Break on through to the other side

Discussion in 'Ages 40+' started by Gil79, Feb 16, 2019.

  1. NewStart19

    NewStart19 Well-Known Member

    @Gil79

    Just checking in. Hope all is well with you and your family and that the addiction is fading more and more into the background.

    Take care
     
  2. Gil79

    Gil79 Seize the day

    Thanks @NewStart19 :)

    Addiction-wise things are not perfect. I think that since my last post I have been checking porn and/ or masturbating once a week or so. Not so severe, but I do feel the effects of it. On most other fronts I am doing quite well though. The kids are sleeping better, so I am sleeping better and that means that I am less irritable, calmer, more motivated in general and well, just more relaxed. Family dynamics are really good. Also my wife and I are doing well. We're having sex regularly and we're a good team when it comes down to managing work, family, chores, etc. Emotionally I am a bit wobbly. I decided to break contact with my father permanently.

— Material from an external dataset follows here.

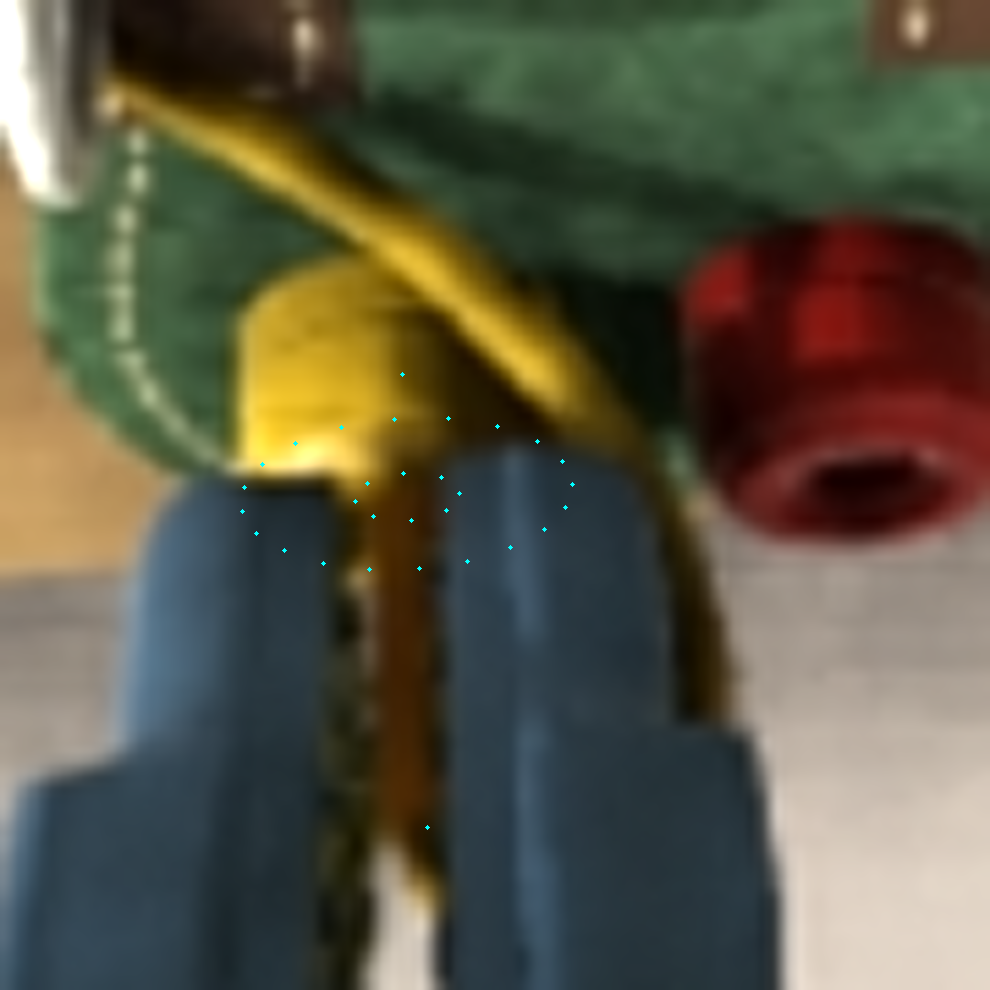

It is a difficult choice, because it also affects the rest of the family, but it is really the best for me. I realize how much emotional bagage I still have from the past that I haven't dealt with yet, and I can't do that when my father has a place in my life. Lately I am often just sitting, trying to feel how I felt when I was young when my father abandoned and rejected me. It is difficult to stick with those feelings and a lot of tears are coming out and are still to come. But I have to go through with it. It is the only way for me to be able to live a life to my values and not carry my past shit over to the next generation. I think it is also the only way to overcome my social anxiety and my porn addiction. Physically I am doing awesome. For the last 5 weeks I have been doing yoga and 10 minute work-outs on a daily basis. Just doing it when I am in the living room with the kids. It is fun and I feel more flexible and stronger already. For now yoga is just easier to fit in than meditation, but it has quite the same effects I think. And on the work-front i am also doing OK. Been in the lab a lot lately and got a lot of data to work with now. So, all in all quite busy. That is also a reason I have not been so active here lately. Been reading other's journals every now and then though. Hope everyone is fine.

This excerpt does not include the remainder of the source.